Tourism companies in the East African Community (EAC) bloc are to market the region as a single tourism destination as part of a recovery plan for the virus-hit industry, officials said on Wednesday.
This will involve developing special tour packages for the region covering airfare, popular attractions, and accommodation at reasonable rates, according to Fred Odek, the outgoing chairperson of the East Africa Tourism Platform (EATP), a grouping of private tourism firms in the region.
The EAC is a regional intergovernmental organization founded in 1967 that currently has six partner states: Burundi, Kenya, Rwanda, South Sudan, Tanzania, and Uganda.
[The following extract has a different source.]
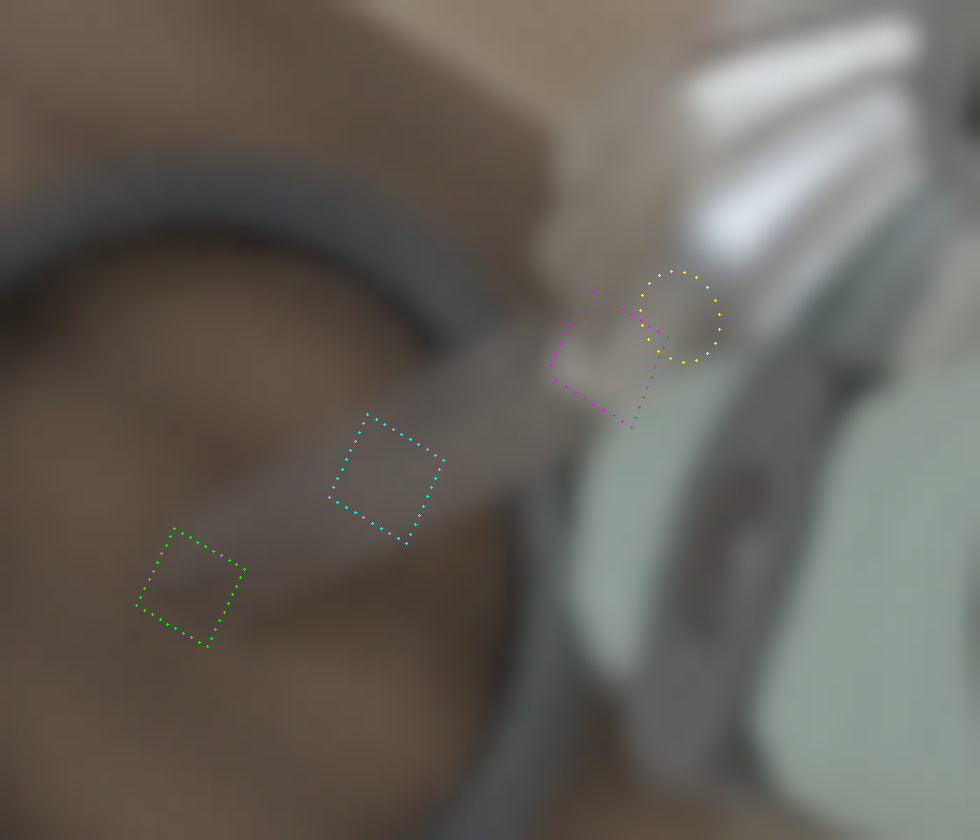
Odek said the plan is aimed at addressing the challenges brought by the COVID-19 crisis and taking the tourism industry back to the pre-pandemic level.
Tourism in the region was badly hit, with the sector poised to face 92% slowdown in cash flows as the pandemic brought international travel to a grinding halt, according to a recent report by the East Africa Business Council.
Tourism contributes an average of 8.1% to the EAC bloc’s GDP, 17.2% to export earnings, and accounted for 7.1% of employment in the region, the report said.
Four of the bloc’s members – Rwanda, Kenya, Uganda, and Tanzania – have earned the World Travel and Tourism Council’s health and safety approval and have been designated as safe travel destinations.